I had been so preoccupied in my thoughts, I had failed to notice the most basic of toiletry needs was missing. I took stock of my situation: there was no chance for a reach around (grab TP from stall next door), so I needed to move over a stall or two. A quick check for feet, and a peek at the sinks showed I was alone in the bathroom. I needed to act fast, as at any moment someone could walk in and trap me in my stall. I jumped into the next available stall and completed by business.

It was then that I realized I was now in the crux of a moral dilemma: should I go back and flush the turd in the previous stall or not?

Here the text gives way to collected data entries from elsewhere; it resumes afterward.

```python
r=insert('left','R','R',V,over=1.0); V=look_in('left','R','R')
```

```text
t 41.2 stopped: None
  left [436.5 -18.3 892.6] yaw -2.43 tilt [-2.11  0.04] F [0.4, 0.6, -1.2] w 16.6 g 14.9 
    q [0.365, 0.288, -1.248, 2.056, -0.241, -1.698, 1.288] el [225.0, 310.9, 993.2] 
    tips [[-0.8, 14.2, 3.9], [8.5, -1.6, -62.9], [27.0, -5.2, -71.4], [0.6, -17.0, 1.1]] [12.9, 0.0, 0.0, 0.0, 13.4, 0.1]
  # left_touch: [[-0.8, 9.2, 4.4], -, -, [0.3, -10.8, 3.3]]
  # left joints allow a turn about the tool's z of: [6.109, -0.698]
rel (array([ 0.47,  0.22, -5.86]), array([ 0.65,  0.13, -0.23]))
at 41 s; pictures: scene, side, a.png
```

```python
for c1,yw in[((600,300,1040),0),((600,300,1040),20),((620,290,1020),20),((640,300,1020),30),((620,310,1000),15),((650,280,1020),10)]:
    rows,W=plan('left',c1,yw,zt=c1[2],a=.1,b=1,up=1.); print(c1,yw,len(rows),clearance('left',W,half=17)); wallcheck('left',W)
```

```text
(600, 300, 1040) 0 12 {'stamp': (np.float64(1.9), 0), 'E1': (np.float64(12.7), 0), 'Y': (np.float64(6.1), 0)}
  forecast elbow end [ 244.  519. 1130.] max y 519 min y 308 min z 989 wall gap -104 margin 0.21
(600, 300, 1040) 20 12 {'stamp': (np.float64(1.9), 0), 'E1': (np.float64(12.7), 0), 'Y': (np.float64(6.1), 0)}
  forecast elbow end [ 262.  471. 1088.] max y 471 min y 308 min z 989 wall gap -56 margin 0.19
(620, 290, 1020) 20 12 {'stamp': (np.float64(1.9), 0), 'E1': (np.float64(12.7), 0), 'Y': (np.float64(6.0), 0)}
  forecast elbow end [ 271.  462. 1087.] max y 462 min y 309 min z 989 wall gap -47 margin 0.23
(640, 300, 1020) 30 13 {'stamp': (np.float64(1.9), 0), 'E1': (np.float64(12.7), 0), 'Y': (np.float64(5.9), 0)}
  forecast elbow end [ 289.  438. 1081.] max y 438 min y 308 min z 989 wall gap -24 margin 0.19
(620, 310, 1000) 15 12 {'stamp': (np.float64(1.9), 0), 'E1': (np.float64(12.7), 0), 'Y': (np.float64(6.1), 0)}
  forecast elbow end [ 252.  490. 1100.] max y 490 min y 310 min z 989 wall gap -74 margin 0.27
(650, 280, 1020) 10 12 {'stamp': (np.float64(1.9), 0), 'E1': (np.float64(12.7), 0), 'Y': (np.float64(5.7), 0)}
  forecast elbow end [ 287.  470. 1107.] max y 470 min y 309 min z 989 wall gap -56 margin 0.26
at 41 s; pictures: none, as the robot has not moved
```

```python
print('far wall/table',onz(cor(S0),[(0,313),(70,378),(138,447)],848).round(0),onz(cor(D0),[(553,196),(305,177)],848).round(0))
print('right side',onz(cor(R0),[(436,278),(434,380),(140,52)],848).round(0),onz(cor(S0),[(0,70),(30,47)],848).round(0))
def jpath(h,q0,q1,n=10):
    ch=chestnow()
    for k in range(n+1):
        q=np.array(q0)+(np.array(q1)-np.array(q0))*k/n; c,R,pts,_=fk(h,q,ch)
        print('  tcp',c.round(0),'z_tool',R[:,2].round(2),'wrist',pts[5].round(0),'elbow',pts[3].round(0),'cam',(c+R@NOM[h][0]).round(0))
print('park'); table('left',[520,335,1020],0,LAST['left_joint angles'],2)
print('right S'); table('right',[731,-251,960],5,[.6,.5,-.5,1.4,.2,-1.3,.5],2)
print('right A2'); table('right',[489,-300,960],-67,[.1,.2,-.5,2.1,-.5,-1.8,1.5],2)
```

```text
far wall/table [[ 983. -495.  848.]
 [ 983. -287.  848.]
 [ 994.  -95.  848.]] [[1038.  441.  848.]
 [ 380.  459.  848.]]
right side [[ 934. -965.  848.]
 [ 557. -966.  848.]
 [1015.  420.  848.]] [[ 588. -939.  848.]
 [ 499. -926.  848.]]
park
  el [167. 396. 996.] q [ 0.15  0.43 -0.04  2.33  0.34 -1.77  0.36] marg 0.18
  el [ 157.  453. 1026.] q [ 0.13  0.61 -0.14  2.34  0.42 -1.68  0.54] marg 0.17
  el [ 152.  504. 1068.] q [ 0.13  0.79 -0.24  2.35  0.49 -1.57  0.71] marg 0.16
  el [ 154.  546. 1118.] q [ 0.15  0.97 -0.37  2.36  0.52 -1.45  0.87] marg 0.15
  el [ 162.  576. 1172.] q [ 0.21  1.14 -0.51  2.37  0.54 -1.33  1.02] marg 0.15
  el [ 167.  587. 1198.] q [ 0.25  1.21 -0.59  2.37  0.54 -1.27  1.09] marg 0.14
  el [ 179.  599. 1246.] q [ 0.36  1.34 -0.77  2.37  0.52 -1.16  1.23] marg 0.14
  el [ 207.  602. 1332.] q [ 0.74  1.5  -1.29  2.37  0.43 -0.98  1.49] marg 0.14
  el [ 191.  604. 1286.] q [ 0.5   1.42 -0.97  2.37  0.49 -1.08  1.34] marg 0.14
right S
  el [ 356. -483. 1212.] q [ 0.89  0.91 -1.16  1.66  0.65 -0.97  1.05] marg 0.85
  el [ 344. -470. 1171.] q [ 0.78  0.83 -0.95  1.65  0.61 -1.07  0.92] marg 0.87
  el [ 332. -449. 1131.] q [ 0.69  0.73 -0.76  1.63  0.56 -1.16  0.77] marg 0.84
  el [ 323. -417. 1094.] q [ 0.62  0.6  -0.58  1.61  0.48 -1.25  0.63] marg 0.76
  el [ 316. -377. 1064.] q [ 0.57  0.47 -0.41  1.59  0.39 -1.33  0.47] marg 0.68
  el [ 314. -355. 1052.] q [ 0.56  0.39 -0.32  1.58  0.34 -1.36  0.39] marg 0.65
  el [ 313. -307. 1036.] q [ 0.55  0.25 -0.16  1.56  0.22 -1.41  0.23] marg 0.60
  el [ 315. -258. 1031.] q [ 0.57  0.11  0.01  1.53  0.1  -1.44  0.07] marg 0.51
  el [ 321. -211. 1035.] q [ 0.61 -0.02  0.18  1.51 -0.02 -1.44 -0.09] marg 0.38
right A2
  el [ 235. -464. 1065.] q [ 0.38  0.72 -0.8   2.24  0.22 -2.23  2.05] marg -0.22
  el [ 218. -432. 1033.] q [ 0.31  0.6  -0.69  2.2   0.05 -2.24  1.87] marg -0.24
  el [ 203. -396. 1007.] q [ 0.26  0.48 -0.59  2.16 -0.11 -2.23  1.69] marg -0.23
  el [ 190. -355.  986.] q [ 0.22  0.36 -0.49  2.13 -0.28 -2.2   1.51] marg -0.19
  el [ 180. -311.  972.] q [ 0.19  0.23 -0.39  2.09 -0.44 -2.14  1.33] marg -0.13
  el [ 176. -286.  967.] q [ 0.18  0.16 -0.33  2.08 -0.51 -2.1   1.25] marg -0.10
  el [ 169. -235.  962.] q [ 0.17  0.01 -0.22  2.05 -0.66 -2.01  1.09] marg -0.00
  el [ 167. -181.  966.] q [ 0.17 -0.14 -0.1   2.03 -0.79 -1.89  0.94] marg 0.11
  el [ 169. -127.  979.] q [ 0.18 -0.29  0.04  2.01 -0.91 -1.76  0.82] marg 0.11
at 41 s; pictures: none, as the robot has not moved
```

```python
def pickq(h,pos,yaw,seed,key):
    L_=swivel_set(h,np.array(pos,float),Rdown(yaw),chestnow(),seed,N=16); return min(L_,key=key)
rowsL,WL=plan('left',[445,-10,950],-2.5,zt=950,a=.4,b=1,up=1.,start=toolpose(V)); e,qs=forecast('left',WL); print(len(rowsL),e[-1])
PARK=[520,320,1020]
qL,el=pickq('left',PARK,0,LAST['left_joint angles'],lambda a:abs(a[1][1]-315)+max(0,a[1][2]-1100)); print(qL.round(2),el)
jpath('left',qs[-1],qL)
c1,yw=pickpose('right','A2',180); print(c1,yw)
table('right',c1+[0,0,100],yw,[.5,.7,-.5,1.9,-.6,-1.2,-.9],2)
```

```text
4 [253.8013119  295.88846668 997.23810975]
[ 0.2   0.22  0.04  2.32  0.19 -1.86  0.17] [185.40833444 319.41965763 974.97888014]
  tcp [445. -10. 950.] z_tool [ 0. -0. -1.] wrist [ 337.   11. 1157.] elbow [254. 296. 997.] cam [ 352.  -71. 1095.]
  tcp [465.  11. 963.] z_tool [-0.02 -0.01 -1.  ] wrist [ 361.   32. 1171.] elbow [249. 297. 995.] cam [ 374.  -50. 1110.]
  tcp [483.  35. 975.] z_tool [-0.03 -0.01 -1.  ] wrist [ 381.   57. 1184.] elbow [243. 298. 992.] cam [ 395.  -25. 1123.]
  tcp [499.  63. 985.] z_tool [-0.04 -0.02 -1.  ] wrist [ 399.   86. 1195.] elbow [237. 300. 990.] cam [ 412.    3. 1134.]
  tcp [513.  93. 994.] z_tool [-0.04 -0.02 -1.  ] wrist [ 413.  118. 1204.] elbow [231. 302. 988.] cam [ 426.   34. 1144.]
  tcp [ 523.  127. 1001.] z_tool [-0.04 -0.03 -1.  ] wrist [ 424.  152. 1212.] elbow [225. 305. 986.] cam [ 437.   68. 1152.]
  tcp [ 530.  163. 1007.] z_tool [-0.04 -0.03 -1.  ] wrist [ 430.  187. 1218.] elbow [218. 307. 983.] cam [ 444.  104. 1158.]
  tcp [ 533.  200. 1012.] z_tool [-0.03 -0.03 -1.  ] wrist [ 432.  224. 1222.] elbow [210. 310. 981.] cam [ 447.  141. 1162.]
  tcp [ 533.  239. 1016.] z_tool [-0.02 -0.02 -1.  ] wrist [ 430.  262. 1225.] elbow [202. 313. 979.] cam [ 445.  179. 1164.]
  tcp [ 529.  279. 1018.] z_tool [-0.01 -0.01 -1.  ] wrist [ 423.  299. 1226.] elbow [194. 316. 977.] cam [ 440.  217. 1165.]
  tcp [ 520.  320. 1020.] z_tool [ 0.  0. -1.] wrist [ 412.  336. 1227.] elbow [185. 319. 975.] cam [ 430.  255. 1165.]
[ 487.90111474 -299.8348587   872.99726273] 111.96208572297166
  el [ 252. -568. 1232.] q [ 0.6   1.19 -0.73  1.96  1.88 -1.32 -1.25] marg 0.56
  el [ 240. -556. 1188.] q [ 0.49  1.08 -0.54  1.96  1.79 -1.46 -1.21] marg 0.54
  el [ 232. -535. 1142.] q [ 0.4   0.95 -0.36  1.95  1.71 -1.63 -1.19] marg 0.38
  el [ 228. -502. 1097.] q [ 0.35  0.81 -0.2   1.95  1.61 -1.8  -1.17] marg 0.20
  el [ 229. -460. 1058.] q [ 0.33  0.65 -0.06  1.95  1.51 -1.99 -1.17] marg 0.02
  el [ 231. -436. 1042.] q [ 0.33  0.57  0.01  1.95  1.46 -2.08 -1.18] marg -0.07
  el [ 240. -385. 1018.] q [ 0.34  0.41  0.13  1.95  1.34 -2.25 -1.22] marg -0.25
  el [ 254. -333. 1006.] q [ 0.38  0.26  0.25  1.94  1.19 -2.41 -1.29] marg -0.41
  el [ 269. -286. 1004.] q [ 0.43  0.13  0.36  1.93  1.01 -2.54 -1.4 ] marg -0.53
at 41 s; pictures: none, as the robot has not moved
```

On the one hand, if I don't flush the visibly used stall will serve as a warning to others that they should try a different stall. Also, if left untouched until the custodial engineer comes, it will punish him/her for not refilling the dispenser with TP.

Or, if you look at another way, its just gross. No one should have to see that. Even worse, it might distract the janitor from noticing that the stall is out of TP.

Ultimately, I took into account an unforeseen variable - someone walked into the bathroom as I was exiting stall two - and therefore I chose not to flush. Was it the right decision? I don't know.

What would you have done in this situation?

Wednesday, January 28, 2009

#9 RJ::Words to live by...

Back when I was in college (nearing ten years ago), a professor of mine gave some simple yet profound advice:

"Whenever you go on a job interview, make sure to check out the bathroom. A company that takes care of their bathrooms, will take care of there employees."

He also went on to clarify that you should be sure it's the employee bathroom and not the customer or executive bathroom.

So, even though I thought it was a little hokey at first, from that day on any job interview I went on I was sure to scope out a restroom or two. And to date, I am convinced of his simple wisdom as being true.

All that said, what does your work bathroom say about your employer, and do you agree?